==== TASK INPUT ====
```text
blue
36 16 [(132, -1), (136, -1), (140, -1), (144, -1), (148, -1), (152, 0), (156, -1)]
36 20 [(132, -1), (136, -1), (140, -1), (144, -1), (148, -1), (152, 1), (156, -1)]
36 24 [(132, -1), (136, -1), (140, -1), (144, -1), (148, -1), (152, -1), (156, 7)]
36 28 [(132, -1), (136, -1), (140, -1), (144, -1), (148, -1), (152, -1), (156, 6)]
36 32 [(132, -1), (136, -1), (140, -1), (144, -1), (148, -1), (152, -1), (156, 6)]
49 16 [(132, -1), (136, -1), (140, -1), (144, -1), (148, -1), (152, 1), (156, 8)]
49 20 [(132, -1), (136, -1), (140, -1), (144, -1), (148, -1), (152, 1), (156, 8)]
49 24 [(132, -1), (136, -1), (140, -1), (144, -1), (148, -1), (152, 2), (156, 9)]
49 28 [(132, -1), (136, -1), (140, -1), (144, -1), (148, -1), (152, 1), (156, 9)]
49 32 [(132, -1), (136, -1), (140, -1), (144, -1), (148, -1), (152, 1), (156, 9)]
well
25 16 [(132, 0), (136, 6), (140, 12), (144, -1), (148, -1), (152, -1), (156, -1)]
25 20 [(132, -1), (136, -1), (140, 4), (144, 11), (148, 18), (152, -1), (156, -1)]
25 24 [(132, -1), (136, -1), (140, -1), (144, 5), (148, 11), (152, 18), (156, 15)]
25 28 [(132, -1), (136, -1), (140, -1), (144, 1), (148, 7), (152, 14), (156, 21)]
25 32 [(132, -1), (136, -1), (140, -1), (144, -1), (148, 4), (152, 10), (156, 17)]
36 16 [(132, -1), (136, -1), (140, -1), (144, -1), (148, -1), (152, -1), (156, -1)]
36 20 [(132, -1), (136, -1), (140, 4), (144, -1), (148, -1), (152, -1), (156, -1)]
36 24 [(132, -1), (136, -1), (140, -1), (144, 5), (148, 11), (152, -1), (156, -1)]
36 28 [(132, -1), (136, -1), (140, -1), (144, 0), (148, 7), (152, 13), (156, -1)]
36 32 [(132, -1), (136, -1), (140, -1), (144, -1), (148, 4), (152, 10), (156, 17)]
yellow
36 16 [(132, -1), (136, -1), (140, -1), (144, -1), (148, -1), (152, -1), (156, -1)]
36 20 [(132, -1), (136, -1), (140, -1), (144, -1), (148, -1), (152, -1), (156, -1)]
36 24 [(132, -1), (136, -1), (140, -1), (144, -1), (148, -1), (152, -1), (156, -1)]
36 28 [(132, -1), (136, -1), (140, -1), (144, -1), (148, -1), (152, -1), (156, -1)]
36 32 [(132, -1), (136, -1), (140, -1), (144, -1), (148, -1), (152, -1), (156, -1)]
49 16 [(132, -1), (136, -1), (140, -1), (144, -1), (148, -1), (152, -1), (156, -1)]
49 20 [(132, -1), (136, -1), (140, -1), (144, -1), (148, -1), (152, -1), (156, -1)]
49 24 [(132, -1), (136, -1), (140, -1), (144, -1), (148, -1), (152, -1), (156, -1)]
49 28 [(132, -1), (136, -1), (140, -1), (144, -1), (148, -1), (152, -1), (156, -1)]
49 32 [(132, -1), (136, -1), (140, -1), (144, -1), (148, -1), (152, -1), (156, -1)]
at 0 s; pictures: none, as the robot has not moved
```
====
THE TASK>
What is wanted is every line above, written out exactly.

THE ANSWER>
```text
blue
36 16 [(132, -1), (136, -1), (140, -1), (144, -1), (148, -1), (152, 0), (156, -1)]
36 20 [(132, -1), (136, -1), (140, -1), (144, -1), (148, -1), (152, 1), (156, -1)]
36 24 [(132, -1), (136, -1), (140, -1), (144, -1), (148, -1), (152, -1), (156, 7)]
36 28 [(132, -1), (136, -1), (140, -1), (144, -1), (148, -1), (152, -1), (156, 6)]
36 32 [(132, -1), (136, -1), (140, -1), (144, -1), (148, -1), (152, -1), (156, 6)]
49 16 [(132, -1), (136, -1), (140, -1), (144, -1), (148, -1), (152, 1), (156, 8)]
49 20 [(132, -1), (136, -1), (140, -1), (144, -1), (148, -1), (152, 1), (156, 8)]
49 24 [(132, -1), (136, -1), (140, -1), (144, -1), (148, -1), (152, 2), (156, 9)]
49 28 [(132, -1), (136, -1), (140, -1), (144, -1), (148, -1), (152, 1), (156, 9)]
49 32 [(132, -1), (136, -1), (140, -1), (144, -1), (148, -1), (152, 1), (156, 9)]
well
25 16 [(132, 0), (136, 6), (140, 12), (144, -1), (148, -1), (152, -1), (156, -1)]
25 20 [(132, -1), (136, -1), (140, 4), (144, 11), (148, 18), (152, -1), (156, -1)]
25 24 [(132, -1), (136, -1), (140, -1), (144, 5), (148, 11), (152, 18), (156, 15)]
25 28 [(132, -1), (136, -1), (140, -1), (144, 1), (148, 7), (152, 14), (156, 21)]
25 32 [(132, -1), (136, -1), (140, -1), (144, -1), (148, 4), (152, 10), (156, 17)]
36 16 [(132, -1), (136, -1), (140, -1), (144, -1), (148, -1), (152, -1), (156, -1)]
36 20 [(132, -1), (136, -1), (140, 4), (144, -1), (148, -1), (152, -1), (156, -1)]
36 24 [(132, -1), (136, -1), (140, -1), (144, 5), (148, 11), (152, -1), (156, -1)]
36 28 [(132, -1), (136, -1), (140, -1), (144, 0), (148, 7), (152, 13), (156, -1)]
36 32 [(132, -1), (136, -1), (140, -1), (144, -1), (148, 4), (152, 10), (156, 17)]
yellow
36 16 [(132, -1), (136, -1), (140, -1), (144, -1), (148, -1), (152, -1), (156, -1)]
36 20 [(132, -1), (136, -1), (140, -1), (144, -1), (148, -1), (152, -1), (156, -1)]
36 24 [(132, -1), (136, -1), (140, -1), (144, -1), (148, -1), (152, -1), (156, -1)]
36 28 [(132, -1), (136, -1), (140, -1), (144, -1), (148, -1), (152, -1), (156, -1)]
36 32 [(132, -1), (136, -1), (140, -1), (144, -1), (148, -1), (152, -1), (156, -1)]
49 16 [(132, -1), (136, -1), (140, -1), (144, -1), (148, -1), (152, -1), (156, -1)]
49 20 [(132, -1), (136, -1), (140, -1), (144, -1), (148, -1), (152, -1), (156, -1)]
49 24 [(132, -1), (136, -1), (140, -1), (144, -1), (148, -1), (152, -1), (156, -1)]
49 28 [(132, -1), (136, -1), (140, -1), (144, -1), (148, -1), (152, -1), (156, -1)]
49 32 [(132, -1), (136, -1), (140, -1), (144, -1), (148, -1), (152, -1), (156, -1)]
at 0 s; pictures: none, as the robot has not moved
```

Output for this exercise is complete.